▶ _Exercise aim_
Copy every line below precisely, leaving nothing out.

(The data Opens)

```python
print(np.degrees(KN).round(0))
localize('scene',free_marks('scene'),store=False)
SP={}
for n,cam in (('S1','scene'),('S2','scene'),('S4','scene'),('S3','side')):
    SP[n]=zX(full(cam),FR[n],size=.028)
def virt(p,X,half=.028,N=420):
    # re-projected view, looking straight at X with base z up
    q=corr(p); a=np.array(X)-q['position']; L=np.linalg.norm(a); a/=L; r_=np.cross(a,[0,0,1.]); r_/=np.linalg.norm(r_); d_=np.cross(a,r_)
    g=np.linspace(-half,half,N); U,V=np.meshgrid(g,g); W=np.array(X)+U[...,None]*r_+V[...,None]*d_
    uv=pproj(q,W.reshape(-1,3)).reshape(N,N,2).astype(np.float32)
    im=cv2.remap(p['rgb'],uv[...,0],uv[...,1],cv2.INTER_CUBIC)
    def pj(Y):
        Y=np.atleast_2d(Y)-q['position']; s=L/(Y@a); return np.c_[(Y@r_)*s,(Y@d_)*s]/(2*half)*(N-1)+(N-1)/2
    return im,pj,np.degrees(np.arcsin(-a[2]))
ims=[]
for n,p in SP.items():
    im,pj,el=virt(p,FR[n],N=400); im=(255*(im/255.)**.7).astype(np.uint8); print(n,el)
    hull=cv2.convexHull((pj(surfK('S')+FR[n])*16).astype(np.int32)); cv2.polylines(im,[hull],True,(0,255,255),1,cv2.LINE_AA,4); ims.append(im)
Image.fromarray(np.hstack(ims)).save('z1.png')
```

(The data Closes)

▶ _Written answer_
```python
print(np.degrees(KN).round(0))
localize('scene',free_marks('scene'),store=False)
SP={}
for n,cam in (('S1','scene'),('S2','scene'),('S4','scene'),('S3','side')):
    SP[n]=zX(full(cam),FR[n],size=.028)
def virt(p,X,half=.028,N=420):
    # re-projected view, looking straight at X with base z up
    q=corr(p); a=np.array(X)-q['position']; L=np.linalg.norm(a); a/=L; r_=np.cross(a,[0,0,1.]); r_/=np.linalg.norm(r_); d_=np.cross(a,r_)
    g=np.linspace(-half,half,N); U,V=np.meshgrid(g,g); W=np.array(X)+U[...,None]*r_+V[...,None]*d_
    uv=pproj(q,W.reshape(-1,3)).reshape(N,N,2).astype(np.float32)
    im=cv2.remap(p['rgb'],uv[...,0],uv[...,1],cv2.INTER_CUBIC)
    def pj(Y):
        Y=np.atleast_2d(Y)-q['position']; s=L/(Y@a); return np.c_[(Y@r_)*s,(Y@d_)*s]/(2*half)*(N-1)+(N-1)/2
    return im,pj,np.degrees(np.arcsin(-a[2]))
ims=[]
for n,p in SP.items():
    im,pj,el=virt(p,FR[n],N=400); im=(255*(im/255.)**.7).astype(np.uint8); print(n,el)
    hull=cv2.convexHull((pj(surfK('S')+FR[n])*16).astype(np.int32)); cv2.polylines(im,[hull],True,(0,255,255),1,cv2.LINE_AA,4); ims.append(im)
Image.fromarray(np.hstack(ims)).save('z1.png')
```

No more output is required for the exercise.